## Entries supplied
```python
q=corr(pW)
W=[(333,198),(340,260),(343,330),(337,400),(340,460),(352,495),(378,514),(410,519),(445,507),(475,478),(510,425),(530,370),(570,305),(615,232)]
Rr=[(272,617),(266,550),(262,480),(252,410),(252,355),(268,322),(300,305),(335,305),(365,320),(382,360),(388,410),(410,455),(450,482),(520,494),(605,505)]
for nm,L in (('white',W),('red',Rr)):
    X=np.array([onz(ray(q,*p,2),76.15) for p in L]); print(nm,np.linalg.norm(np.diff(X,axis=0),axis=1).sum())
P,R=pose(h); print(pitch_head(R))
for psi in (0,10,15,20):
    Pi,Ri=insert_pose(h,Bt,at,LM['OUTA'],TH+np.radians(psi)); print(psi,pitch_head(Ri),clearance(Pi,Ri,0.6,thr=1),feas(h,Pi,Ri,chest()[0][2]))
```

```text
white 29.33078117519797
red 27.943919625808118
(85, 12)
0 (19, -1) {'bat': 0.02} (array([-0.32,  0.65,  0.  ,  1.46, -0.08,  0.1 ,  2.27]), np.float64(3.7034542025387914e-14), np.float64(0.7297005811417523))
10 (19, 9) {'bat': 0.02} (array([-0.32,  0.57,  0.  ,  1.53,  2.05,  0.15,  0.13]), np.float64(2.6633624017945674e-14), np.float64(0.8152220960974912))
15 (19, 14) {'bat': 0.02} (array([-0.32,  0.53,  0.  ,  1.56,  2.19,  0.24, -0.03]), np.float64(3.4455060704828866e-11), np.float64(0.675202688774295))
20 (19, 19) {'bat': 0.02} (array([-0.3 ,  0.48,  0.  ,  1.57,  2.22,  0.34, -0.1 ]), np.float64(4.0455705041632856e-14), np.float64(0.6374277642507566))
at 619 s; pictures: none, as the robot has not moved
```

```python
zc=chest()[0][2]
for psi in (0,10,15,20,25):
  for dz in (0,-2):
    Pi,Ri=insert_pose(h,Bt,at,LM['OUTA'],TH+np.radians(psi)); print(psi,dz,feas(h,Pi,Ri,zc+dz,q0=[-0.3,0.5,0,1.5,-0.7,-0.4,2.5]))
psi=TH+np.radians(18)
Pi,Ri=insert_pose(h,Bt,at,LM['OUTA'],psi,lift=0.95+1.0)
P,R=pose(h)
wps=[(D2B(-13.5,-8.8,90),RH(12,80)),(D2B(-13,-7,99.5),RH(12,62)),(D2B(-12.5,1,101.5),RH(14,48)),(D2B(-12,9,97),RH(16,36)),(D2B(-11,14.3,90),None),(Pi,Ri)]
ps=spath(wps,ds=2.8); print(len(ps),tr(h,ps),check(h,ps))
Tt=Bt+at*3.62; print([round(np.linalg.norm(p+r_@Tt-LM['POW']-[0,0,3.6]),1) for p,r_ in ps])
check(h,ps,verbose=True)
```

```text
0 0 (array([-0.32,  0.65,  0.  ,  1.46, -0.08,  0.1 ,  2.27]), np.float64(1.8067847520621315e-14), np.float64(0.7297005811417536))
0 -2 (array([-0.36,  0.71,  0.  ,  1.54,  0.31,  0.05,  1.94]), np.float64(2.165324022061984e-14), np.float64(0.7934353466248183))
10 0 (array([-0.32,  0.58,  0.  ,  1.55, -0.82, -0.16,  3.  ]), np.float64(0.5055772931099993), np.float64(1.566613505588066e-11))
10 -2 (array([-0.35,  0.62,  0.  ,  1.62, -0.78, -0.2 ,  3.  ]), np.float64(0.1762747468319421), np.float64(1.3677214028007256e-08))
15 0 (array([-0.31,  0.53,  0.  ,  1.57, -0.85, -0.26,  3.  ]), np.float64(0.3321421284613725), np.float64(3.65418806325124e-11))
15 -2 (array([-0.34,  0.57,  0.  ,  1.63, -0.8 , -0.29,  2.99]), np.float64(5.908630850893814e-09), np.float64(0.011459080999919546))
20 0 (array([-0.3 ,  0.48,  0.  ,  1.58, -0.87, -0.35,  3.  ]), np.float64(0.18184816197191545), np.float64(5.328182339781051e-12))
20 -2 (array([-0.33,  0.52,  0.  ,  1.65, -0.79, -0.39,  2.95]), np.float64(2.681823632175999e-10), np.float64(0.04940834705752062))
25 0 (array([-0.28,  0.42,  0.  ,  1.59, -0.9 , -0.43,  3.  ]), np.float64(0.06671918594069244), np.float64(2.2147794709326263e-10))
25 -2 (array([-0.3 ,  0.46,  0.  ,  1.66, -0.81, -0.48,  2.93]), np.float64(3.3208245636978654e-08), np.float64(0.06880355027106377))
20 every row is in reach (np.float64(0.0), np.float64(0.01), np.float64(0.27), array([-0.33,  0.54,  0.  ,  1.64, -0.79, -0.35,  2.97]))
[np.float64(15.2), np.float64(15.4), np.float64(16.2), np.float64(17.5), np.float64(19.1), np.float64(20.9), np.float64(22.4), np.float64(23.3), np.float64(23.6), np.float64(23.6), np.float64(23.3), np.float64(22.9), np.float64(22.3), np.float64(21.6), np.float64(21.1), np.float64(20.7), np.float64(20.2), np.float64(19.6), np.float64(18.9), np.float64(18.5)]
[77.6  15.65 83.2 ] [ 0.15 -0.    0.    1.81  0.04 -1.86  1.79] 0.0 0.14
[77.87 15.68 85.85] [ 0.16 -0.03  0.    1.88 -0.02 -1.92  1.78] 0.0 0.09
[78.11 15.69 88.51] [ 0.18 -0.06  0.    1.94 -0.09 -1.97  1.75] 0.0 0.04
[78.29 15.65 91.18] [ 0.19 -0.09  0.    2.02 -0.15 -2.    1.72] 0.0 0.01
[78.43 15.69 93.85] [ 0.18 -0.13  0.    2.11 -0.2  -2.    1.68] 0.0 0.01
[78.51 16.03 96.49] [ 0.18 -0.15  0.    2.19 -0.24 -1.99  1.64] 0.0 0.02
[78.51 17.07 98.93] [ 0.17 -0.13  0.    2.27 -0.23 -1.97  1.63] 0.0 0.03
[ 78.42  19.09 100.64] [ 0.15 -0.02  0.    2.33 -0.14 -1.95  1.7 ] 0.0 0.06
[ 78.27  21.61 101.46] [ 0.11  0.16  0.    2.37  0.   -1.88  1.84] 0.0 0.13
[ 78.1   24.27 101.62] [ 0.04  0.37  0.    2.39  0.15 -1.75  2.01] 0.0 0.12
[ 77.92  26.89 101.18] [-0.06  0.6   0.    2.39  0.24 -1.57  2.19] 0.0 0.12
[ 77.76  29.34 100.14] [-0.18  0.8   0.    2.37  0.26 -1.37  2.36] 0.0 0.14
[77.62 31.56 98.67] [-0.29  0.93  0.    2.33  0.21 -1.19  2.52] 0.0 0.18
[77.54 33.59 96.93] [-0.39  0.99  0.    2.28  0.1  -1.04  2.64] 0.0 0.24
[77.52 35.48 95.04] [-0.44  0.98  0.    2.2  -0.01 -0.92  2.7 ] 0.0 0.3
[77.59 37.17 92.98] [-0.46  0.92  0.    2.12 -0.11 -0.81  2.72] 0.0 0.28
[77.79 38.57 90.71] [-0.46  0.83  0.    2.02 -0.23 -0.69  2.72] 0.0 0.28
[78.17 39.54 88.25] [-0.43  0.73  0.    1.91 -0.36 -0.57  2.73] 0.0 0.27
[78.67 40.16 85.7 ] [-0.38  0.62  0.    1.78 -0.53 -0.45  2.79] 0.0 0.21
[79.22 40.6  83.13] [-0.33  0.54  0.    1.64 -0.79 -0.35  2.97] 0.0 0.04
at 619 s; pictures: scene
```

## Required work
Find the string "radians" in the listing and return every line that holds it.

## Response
    Pi,Ri=insert_pose(h,Bt,at,LM['OUTA'],TH+np.radians(psi)); print(psi,pitch_head(Ri),clearance(Pi,Ri,0.6,thr=1),feas(h,Pi,Ri,chest()[0][2]))
    Pi,Ri=insert_pose(h,Bt,at,LM['OUTA'],TH+np.radians(psi)); print(psi,dz,feas(h,Pi,Ri,zc+dz,q0=[-0.3,0.5,0,1.5,-0.7,-0.4,2.5]))
psi=TH+np.radians(18)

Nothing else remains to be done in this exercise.